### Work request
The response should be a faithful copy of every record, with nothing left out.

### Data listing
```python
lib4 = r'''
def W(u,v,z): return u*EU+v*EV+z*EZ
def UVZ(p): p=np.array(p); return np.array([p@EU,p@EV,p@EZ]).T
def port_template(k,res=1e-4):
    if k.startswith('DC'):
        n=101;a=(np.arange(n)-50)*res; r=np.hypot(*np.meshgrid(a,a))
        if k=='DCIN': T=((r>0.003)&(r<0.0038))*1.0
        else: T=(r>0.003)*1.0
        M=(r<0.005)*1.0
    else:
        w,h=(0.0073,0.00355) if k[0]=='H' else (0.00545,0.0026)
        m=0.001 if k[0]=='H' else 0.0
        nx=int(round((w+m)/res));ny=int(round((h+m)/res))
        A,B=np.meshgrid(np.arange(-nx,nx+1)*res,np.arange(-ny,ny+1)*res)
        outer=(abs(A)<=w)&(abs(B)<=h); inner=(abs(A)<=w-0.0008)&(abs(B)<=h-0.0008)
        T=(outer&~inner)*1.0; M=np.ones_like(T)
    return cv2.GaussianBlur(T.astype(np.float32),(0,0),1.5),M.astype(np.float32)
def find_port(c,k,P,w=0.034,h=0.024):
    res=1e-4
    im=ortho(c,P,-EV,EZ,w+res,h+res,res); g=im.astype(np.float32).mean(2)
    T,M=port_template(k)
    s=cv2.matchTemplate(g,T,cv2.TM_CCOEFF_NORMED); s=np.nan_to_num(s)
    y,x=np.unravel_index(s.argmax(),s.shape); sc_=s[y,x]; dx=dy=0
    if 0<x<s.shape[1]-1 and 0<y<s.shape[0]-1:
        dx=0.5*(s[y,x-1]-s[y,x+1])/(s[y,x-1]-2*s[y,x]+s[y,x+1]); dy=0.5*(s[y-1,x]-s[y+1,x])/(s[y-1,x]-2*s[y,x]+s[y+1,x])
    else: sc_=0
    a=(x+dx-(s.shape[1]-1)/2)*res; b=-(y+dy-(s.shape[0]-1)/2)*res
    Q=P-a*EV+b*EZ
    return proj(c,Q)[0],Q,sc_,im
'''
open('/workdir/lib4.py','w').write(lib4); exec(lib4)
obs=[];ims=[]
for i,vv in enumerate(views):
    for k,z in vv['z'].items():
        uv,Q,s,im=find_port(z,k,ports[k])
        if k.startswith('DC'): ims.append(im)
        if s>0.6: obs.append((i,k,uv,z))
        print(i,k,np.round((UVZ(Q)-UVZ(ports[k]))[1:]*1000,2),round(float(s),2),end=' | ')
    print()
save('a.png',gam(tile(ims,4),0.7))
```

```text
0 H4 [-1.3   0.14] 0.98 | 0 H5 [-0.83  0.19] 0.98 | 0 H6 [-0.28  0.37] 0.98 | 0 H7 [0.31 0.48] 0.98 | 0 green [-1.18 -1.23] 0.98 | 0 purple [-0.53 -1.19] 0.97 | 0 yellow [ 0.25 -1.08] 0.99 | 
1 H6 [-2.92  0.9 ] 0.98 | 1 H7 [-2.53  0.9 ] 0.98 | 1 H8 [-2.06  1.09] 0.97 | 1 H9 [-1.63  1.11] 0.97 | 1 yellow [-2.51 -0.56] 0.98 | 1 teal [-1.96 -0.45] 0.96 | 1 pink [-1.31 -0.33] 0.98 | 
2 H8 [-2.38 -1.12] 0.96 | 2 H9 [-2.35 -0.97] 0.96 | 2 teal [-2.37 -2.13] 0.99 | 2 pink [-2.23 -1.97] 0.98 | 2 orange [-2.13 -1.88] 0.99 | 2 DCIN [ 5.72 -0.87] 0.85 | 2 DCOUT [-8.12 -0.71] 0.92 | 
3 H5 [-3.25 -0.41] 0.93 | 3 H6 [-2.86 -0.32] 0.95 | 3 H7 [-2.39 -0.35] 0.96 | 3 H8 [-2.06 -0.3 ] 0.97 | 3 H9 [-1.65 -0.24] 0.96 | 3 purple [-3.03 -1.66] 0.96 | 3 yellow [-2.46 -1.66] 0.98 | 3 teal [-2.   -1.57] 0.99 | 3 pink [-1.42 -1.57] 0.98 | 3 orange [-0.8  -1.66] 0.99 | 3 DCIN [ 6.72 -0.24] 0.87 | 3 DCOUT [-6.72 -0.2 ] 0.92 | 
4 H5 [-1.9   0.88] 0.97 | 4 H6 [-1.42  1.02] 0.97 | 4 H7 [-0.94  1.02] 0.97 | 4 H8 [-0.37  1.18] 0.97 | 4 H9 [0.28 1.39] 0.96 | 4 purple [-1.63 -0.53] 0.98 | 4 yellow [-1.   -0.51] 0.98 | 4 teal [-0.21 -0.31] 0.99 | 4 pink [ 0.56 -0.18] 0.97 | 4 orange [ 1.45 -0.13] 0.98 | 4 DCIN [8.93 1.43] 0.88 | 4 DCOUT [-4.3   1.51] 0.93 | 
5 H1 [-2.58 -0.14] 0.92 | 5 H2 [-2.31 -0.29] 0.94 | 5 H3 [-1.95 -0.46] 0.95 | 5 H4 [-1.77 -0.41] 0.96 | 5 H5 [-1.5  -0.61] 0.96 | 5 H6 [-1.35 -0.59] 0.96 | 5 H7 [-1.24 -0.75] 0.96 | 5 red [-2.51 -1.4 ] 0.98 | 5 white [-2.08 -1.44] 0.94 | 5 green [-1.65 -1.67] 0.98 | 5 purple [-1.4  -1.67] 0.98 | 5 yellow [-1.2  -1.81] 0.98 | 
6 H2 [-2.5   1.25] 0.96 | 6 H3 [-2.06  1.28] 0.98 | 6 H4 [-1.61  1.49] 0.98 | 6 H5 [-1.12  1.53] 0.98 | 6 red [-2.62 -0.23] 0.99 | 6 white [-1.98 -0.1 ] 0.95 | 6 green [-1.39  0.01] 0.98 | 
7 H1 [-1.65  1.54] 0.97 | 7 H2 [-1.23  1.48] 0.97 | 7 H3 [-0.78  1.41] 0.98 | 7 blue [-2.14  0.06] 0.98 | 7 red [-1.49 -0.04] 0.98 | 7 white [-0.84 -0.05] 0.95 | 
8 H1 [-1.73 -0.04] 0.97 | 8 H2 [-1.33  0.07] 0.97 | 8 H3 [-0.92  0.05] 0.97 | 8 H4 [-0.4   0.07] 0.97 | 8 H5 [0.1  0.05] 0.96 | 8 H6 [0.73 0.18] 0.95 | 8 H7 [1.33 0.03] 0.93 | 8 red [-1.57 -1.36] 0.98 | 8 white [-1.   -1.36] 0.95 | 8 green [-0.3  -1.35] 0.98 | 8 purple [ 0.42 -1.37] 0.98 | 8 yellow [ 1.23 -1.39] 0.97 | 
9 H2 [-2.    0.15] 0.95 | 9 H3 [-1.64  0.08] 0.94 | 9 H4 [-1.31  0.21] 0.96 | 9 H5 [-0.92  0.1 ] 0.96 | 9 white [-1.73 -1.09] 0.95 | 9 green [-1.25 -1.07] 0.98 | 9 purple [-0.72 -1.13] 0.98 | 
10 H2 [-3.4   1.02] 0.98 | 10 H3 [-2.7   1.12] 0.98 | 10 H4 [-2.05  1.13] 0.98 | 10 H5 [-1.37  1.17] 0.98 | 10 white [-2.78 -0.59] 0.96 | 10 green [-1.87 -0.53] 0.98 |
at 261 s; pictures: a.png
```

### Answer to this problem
```python
lib4 = r'''
def W(u,v,z): return u*EU+v*EV+z*EZ
def UVZ(p): p=np.array(p); return np.array([p@EU,p@EV,p@EZ]).T
def port_template(k,res=1e-4):
    if k.startswith('DC'):
        n=101;a=(np.arange(n)-50)*res; r=np.hypot(*np.meshgrid(a,a))
        if k=='DCIN': T=((r>0.003)&(r<0.0038))*1.0
        else: T=(r>0.003)*1.0
        M=(r<0.005)*1.0
    else:
        w,h=(0.0073,0.00355) if k[0]=='H' else (0.00545,0.0026)
        m=0.001 if k[0]=='H' else 0.0
        nx=int(round((w+m)/res));ny=int(round((h+m)/res))
        A,B=np.meshgrid(np.arange(-nx,nx+1)*res,np.arange(-ny,ny+1)*res)
        outer=(abs(A)<=w)&(abs(B)<=h); inner=(abs(A)<=w-0.0008)&(abs(B)<=h-0.0008)
        T=(outer&~inner)*1.0; M=np.ones_like(T)
    return cv2.GaussianBlur(T.astype(np.float32),(0,0),1.5),M.astype(np.float32)
def find_port(c,k,P,w=0.034,h=0.024):
    res=1e-4
    im=ortho(c,P,-EV,EZ,w+res,h+res,res); g=im.astype(np.float32).mean(2)
    T,M=port_template(k)
    s=cv2.matchTemplate(g,T,cv2.TM_CCOEFF_NORMED); s=np.nan_to_num(s)
    y,x=np.unravel_index(s.argmax(),s.shape); sc_=s[y,x]; dx=dy=0
    if 0<x<s.shape[1]-1 and 0<y<s.shape[0]-1:
        dx=0.5*(s[y,x-1]-s[y,x+1])/(s[y,x-1]-2*s[y,x]+s[y,x+1]); dy=0.5*(s[y-1,x]-s[y+1,x])/(s[y-1,x]-2*s[y,x]+s[y+1,x])
    else: sc_=0
    a=(x+dx-(s.shape[1]-1)/2)*res; b=-(y+dy-(s.shape[0]-1)/2)*res
    Q=P-a*EV+b*EZ
    return proj(c,Q)[0],Q,sc_,im
'''
open('/workdir/lib4.py','w').write(lib4); exec(lib4)
obs=[];ims=[]
for i,vv in enumerate(views):
    for k,z in vv['z'].items():
        uv,Q,s,im=find_port(z,k,ports[k])
        if k.startswith('DC'): ims.append(im)
        if s>0.6: obs.append((i,k,uv,z))
        print(i,k,np.round((UVZ(Q)-UVZ(ports[k]))[1:]*1000,2),round(float(s),2),end=' | ')
    print()
save('a.png',gam(tile(ims,4),0.7))
```

```text
0 H4 [-1.3   0.14] 0.98 | 0 H5 [-0.83  0.19] 0.98 | 0 H6 [-0.28  0.37] 0.98 | 0 H7 [0.31 0.48] 0.98 | 0 green [-1.18 -1.23] 0.98 | 0 purple [-0.53 -1.19] 0.97 | 0 yellow [ 0.25 -1.08] 0.99 | 
1 H6 [-2.92  0.9 ] 0.98 | 1 H7 [-2.53  0.9 ] 0.98 | 1 H8 [-2.06  1.09] 0.97 | 1 H9 [-1.63  1.11] 0.97 | 1 yellow [-2.51 -0.56] 0.98 | 1 teal [-1.96 -0.45] 0.96 | 1 pink [-1.31 -0.33] 0.98 | 
2 H8 [-2.38 -1.12] 0.96 | 2 H9 [-2.35 -0.97] 0.96 | 2 teal [-2.37 -2.13] 0.99 | 2 pink [-2.23 -1.97] 0.98 | 2 orange [-2.13 -1.88] 0.99 | 2 DCIN [ 5.72 -0.87] 0.85 | 2 DCOUT [-8.12 -0.71] 0.92 | 
3 H5 [-3.25 -0.41] 0.93 | 3 H6 [-2.86 -0.32] 0.95 | 3 H7 [-2.39 -0.35] 0.96 | 3 H8 [-2.06 -0.3 ] 0.97 | 3 H9 [-1.65 -0.24] 0.96 | 3 purple [-3.03 -1.66] 0.96 | 3 yellow [-2.46 -1.66] 0.98 | 3 teal [-2.   -1.57] 0.99 | 3 pink [-1.42 -1.57] 0.98 | 3 orange [-0.8  -1.66] 0.99 | 3 DCIN [ 6.72 -0.24] 0.87 | 3 DCOUT [-6.72 -0.2 ] 0.92 | 
4 H5 [-1.9   0.88] 0.97 | 4 H6 [-1.42  1.02] 0.97 | 4 H7 [-0.94  1.02] 0.97 | 4 H8 [-0.37  1.18] 0.97 | 4 H9 [0.28 1.39] 0.96 | 4 purple [-1.63 -0.53] 0.98 | 4 yellow [-1.   -0.51] 0.98 | 4 teal [-0.21 -0.31] 0.99 | 4 pink [ 0.56 -0.18] 0.97 | 4 orange [ 1.45 -0.13] 0.98 | 4 DCIN [8.93 1.43] 0.88 | 4 DCOUT [-4.3   1.51] 0.93 | 
5 H1 [-2.58 -0.14] 0.92 | 5 H2 [-2.31 -0.29] 0.94 | 5 H3 [-1.95 -0.46] 0.95 | 5 H4 [-1.77 -0.41] 0.96 | 5 H5 [-1.5  -0.61] 0.96 | 5 H6 [-1.35 -0.59] 0.96 | 5 H7 [-1.24 -0.75] 0.96 | 5 red [-2.51 -1.4 ] 0.98 | 5 white [-2.08 -1.44] 0.94 | 5 green [-1.65 -1.67] 0.98 | 5 purple [-1.4  -1.67] 0.98 | 5 yellow [-1.2  -1.81] 0.98 | 
6 H2 [-2.5   1.25] 0.96 | 6 H3 [-2.06  1.28] 0.98 | 6 H4 [-1.61  1.49] 0.98 | 6 H5 [-1.12  1.53] 0.98 | 6 red [-2.62 -0.23] 0.99 | 6 white [-1.98 -0.1 ] 0.95 | 6 green [-1.39  0.01] 0.98 | 
7 H1 [-1.65  1.54] 0.97 | 7 H2 [-1.23  1.48] 0.97 | 7 H3 [-0.78  1.41] 0.98 | 7 blue [-2.14  0.06] 0.98 | 7 red [-1.49 -0.04] 0.98 | 7 white [-0.84 -0.05] 0.95 | 
8 H1 [-1.73 -0.04] 0.97 | 8 H2 [-1.33  0.07] 0.97 | 8 H3 [-0.92  0.05] 0.97 | 8 H4 [-0.4   0.07] 0.97 | 8 H5 [0.1  0.05] 0.96 | 8 H6 [0.73 0.18] 0.95 | 8 H7 [1.33 0.03] 0.93 | 8 red [-1.57 -1.36] 0.98 | 8 white [-1.   -1.36] 0.95 | 8 green [-0.3  -1.35] 0.98 | 8 purple [ 0.42 -1.37] 0.98 | 8 yellow [ 1.23 -1.39] 0.97 | 
9 H2 [-2.    0.15] 0.95 | 9 H3 [-1.64  0.08] 0.94 | 9 H4 [-1.31  0.21] 0.96 | 9 H5 [-0.92  0.1 ] 0.96 | 9 white [-1.73 -1.09] 0.95 | 9 green [-1.25 -1.07] 0.98 | 9 purple [-0.72 -1.13] 0.98 | 
10 H2 [-3.4   1.02] 0.98 | 10 H3 [-2.7   1.12] 0.98 | 10 H4 [-2.05  1.13] 0.98 | 10 H5 [-1.37  1.17] 0.98 | 10 white [-2.78 -0.59] 0.96 | 10 green [-1.87 -0.53] 0.98 |
at 261 s; pictures: a.png
```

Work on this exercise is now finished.